Assim, e ainda que longe destas considerações, já que era homem pragmático pouco dado a teorias filosóficas ou pensamentos demasiado abstratos e elaborados, Aquilino considerava-se feliz. Amava e era amado. Um amor satisfatório, dado que preenchia medidas e requisitos de ambos os envolvidos, ou assim o aceitava sem grandes inquietações. Considerava-se um homem feliz, realizado, com motivos de orgulho pessoal e profissional. Tinha uma mulher fantástica a seu lado, a quem se dedicava exclusiva e apaixonadamente – ou algo equiparado –, e uma profissão que, sem grande espaço de manobra para se falar em carreira, lhe proporcionava, apesar disso, conforto e cujo desempenho lhe agradava. Havia acomodação em tudo isso, mas era consentânea com a sua preguiçosa forma de ser e de estar na vida. Era homem de uma só mulher. Uma casa na cidade, à distância apenas de algumas estações de metro do trabalho, e sem ter de mudar de linha – esse tinha sido um dos seus requisitos quando procuraram casa –, ainda um pequeno apartamento alugado em Armação de Pera, durante uma quinzena para umas rotineiras, mas sempre desejadas férias. Sempre o mesmo apartamento, alugado de ano para ano, à mesma proprietária. Um ramerrame que estava para Aquilino como o ronronar está para os felinos. Previsível, mas, ainda assim, agradável. Morno. Sem surpresas nem desagravos. Era o seu naco de vida. A sua quota-parte de conquistas. O seu pedaço de mundo. Bastante mais do que a maioria e suficiente para a sua boca. Tudo na medida certa. Um verdadeiro reino, onde se sentia dono e senhor. Quando pensava nisso, sorria interiormente de satisfação. Um amor, um espaço seguro, uma cama quente onde se aconchegar e coisas para fazer num escritório onde se sentia útil. Tudo o resto são adereços e os acessórios, é sabido, não enchem a alma nem acalentam o espírito.
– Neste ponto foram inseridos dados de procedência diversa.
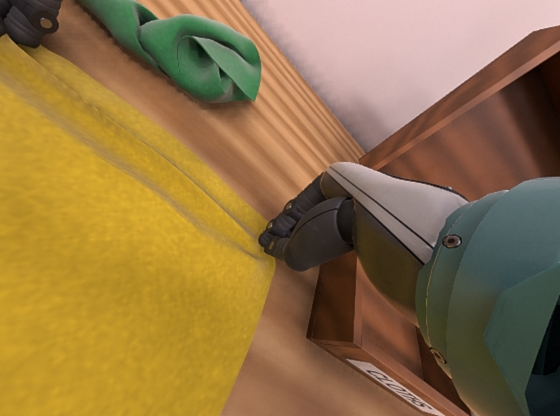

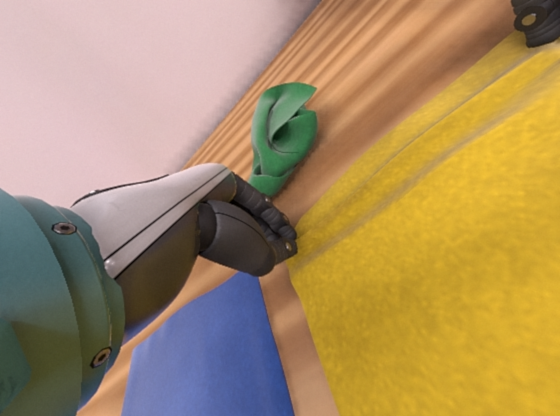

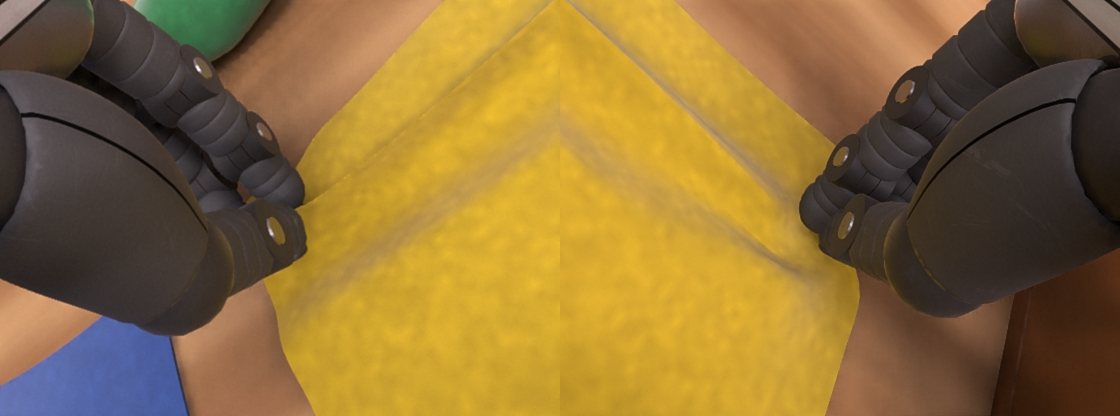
O dia tinha começado com ameaça de tempestade, num abril em tudo insólito, por razões várias e bizarras, onde pandemia e pandemónio se aproximavam tanto na vida de todos quanto no dicionário. Trovejava, pelo que Aquilino temeu usar o elevador. Iniciava a descida dos oito lanços de escada quando, da porta ao lado da sua, saiu a nova vizinha. Uns sorrisos, uma curta apresentação e ambos a explicarem a vontade de exercitar as pernas em vez e arriscarem ficar presos no elevador, não obstante haver um circuito seguro exclusivo dos ascensores, como lhes haviam explicado, mas… O seguro morreu de velho e tranquilamente, pelo que valia a pena seguir-lhe o exemplo. Entre um e outro patamar, Aquilino ia rejuvenescendo. Claro que os anjos ajudam na descida, mas aquele anjo era deveras prestável. Não apenas aligeirava o passo e tonificava os músculos, como a cada degrau ia recuando no tempo. Quando chegaram ao átrio do edifício, Aquilino jurava ter menos quinze anos e acreditava que se verificasse o seu cartão de cidadão ele lhe diria isso mesmo.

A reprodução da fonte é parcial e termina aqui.